This is the inaugural installment of “Just Like Us,” a new monthly Substack-only column on celebrity and online culture, by Grazie Sophia Christie.
When a woman is no longer in love with the man she lives with, whether she is simply biding her time until a better moment for leaving or extracting from him a cold, sarcastic and usually justified revenge, often she begins to radiate an overwhelming sexuality. Her affect, her laughter, her new way of hugging old male friends, crushing her breasts against their pectoral muscles to open up a secret between them: all sorts of ambient men will perk up and gravitate, as if following the enticing, dreadful click, click, click of a Geiger counter.
On Season Ten of the reality show Summer House, which sees a circle of friends take the long drive every weekend of July and August to drink in a house share in the Hamptons, longtime couple Amanda Batula and Kyle Cook play this game exactly.

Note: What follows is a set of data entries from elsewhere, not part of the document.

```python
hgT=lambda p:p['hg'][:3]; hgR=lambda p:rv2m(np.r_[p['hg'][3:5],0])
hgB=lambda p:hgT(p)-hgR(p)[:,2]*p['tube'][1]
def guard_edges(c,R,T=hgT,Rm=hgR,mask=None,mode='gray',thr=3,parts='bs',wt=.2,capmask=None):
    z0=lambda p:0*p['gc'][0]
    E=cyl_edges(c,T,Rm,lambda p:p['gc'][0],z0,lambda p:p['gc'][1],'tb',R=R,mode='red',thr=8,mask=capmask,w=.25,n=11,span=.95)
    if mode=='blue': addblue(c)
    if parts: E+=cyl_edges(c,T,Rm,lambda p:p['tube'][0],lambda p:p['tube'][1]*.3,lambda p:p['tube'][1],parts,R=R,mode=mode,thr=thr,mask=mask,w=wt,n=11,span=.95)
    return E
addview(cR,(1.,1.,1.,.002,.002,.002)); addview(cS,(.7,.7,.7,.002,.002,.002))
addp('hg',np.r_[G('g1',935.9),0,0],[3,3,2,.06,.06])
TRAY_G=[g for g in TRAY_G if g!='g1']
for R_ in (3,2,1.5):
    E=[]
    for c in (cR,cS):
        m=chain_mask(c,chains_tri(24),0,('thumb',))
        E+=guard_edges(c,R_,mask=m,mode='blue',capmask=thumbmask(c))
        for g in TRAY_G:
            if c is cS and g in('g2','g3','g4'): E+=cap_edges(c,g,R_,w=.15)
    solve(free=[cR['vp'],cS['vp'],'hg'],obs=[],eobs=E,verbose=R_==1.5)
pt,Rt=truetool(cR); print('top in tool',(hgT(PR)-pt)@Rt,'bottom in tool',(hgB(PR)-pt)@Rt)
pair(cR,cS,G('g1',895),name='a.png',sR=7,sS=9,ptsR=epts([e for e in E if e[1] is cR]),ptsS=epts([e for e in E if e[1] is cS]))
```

Amanda, who spent Seasons One through Nine emotionally prostrate, deferential to Kyle, accommodating of his alcoholism and infidelity, performs what is called in jiu-jitsu a “trap and roll,” maneuvering the situation so that she is suddenly on top, with her hands around Kyle’s throat. She initiates skinny-dipping. Dirty jokes, then ones at the expense of her husband. Lounging with her shoes on the sofa, she invokes the specific sensuality of Marilyn Monroe pushing soiled plates around her bed. Amanda permits constant touching, but never, ever from Kyle. The final impression she leaves is that of a pair of eyebrows, waggling conspiratorially, showcasing her Botox injector’s fashionably light hand. Kyle, approaching bankruptcy but way past whatever crisis induces a man to become a DJ after forty, decompensates. He erupts, cries, behaves abusively and erratically, his outbursts chalked up by their castmates to paranoid bleating. For Amanda’s own violence is always done under the table, where love starts with holding hands and ends with shin-kicking.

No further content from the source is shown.